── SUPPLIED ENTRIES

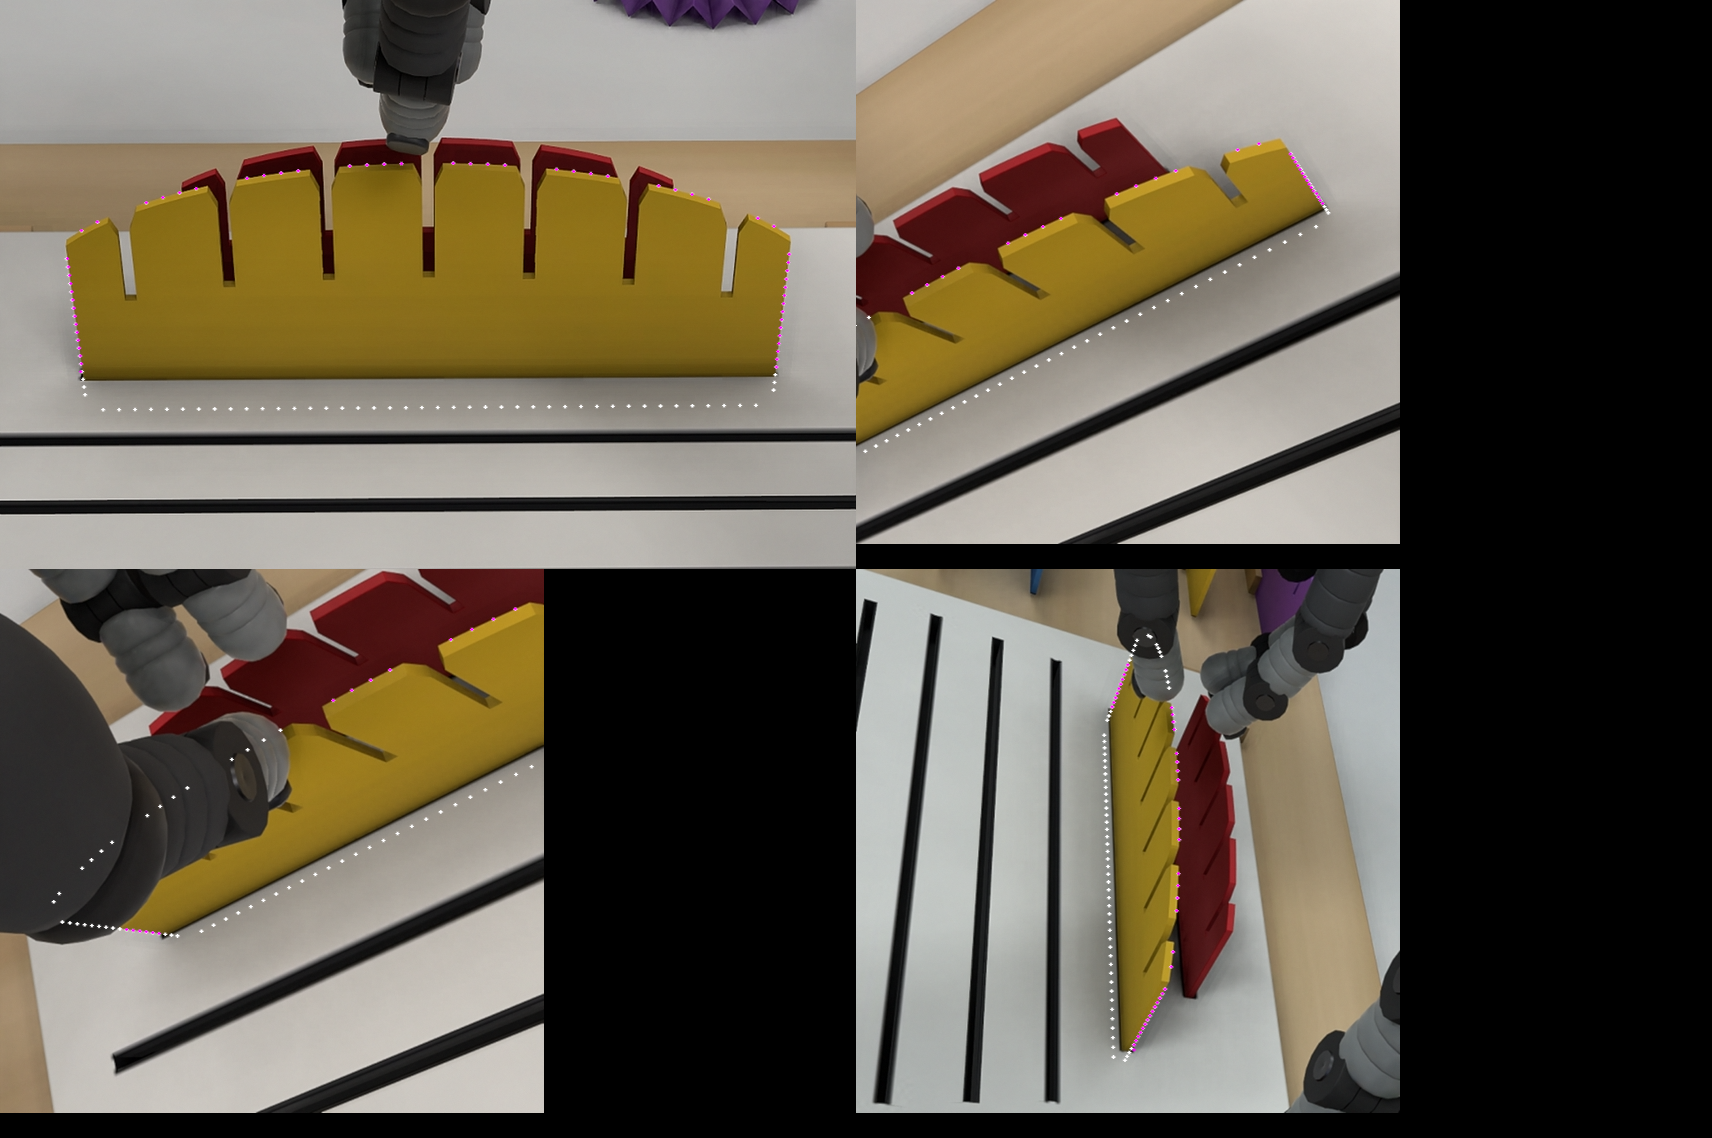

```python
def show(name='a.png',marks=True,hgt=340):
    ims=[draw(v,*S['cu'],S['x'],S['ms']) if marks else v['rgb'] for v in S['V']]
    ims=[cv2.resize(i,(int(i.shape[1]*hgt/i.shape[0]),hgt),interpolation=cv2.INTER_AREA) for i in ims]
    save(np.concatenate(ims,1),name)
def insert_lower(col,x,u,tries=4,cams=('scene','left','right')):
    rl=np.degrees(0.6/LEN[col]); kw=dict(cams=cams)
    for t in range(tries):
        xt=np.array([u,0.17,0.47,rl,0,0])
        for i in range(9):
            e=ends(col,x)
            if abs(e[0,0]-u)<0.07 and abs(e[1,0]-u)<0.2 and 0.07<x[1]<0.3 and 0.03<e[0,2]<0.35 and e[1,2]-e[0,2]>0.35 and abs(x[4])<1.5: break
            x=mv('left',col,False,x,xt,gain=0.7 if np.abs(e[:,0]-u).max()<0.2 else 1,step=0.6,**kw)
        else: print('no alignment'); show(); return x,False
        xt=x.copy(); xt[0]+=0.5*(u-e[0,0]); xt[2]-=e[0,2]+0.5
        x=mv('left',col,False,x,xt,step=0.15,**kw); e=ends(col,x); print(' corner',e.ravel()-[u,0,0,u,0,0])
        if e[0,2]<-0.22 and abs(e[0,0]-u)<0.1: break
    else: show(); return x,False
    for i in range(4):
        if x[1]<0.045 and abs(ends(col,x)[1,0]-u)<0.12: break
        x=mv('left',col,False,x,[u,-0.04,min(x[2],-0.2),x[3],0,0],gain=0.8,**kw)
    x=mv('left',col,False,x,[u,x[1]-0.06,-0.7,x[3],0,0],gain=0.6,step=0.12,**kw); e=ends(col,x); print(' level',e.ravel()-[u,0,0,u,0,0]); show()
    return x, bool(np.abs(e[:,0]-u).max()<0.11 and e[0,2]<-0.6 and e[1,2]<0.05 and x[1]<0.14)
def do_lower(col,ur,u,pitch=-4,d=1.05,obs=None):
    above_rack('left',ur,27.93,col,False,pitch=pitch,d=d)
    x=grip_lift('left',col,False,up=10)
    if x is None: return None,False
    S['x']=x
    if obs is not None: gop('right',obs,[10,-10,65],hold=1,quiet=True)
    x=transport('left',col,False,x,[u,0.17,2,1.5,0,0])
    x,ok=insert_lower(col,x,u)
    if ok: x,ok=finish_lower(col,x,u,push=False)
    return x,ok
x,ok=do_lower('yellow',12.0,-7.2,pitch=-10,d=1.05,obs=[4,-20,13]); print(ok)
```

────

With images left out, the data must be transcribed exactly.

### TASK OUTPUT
```python
def show(name='a.png',marks=True,hgt=340):
    ims=[draw(v,*S['cu'],S['x'],S['ms']) if marks else v['rgb'] for v in S['V']]
    ims=[cv2.resize(i,(int(i.shape[1]*hgt/i.shape[0]),hgt),interpolation=cv2.INTER_AREA) for i in ims]
    save(np.concatenate(ims,1),name)
def insert_lower(col,x,u,tries=4,cams=('scene','left','right')):
    rl=np.degrees(0.6/LEN[col]); kw=dict(cams=cams)
    for t in range(tries):
        xt=np.array([u,0.17,0.47,rl,0,0])
        for i in range(9):
            e=ends(col,x)
            if abs(e[0,0]-u)<0.07 and abs(e[1,0]-u)<0.2 and 0.07<x[1]<0.3 and 0.03<e[0,2]<0.35 and e[1,2]-e[0,2]>0.35 and abs(x[4])<1.5: break
            x=mv('left',col,False,x,xt,gain=0.7 if np.abs(e[:,0]-u).max()<0.2 else 1,step=0.6,**kw)
        else: print('no alignment'); show(); return x,False
        xt=x.copy(); xt[0]+=0.5*(u-e[0,0]); xt[2]-=e[0,2]+0.5
        x=mv('left',col,False,x,xt,step=0.15,**kw); e=ends(col,x); print(' corner',e.ravel()-[u,0,0,u,0,0])
        if e[0,2]<-0.22 and abs(e[0,0]-u)<0.1: break
    else: show(); return x,False
    for i in range(4):
        if x[1]<0.045 and abs(ends(col,x)[1,0]-u)<0.12: break
        x=mv('left',col,False,x,[u,-0.04,min(x[2],-0.2),x[3],0,0],gain=0.8,**kw)
    x=mv('left',col,False,x,[u,x[1]-0.06,-0.7,x[3],0,0],gain=0.6,step=0.12,**kw); e=ends(col,x); print(' level',e.ravel()-[u,0,0,u,0,0]); show()
    return x, bool(np.abs(e[:,0]-u).max()<0.11 and e[0,2]<-0.6 and e[1,2]<0.05 and x[1]<0.14)
def do_lower(col,ur,u,pitch=-4,d=1.05,obs=None):
    above_rack('left',ur,27.93,col,False,pitch=pitch,d=d)
    x=grip_lift('left',col,False,up=10)
    if x is None: return None,False
    S['x']=x
    if obs is not None: gop('right',obs,[10,-10,65],hold=1,quiet=True)
    x=transport('left',col,False,x,[u,0.17,2,1.5,0,0])
    x,ok=insert_lower(col,x,u)
    if ok: x,ok=finish_lower(col,x,u,push=False)
    return x,ok
x,ok=do_lower('yellow',12.0,-7.2,pitch=-10,d=1.05,obs=[4,-20,13]); print(ok)
```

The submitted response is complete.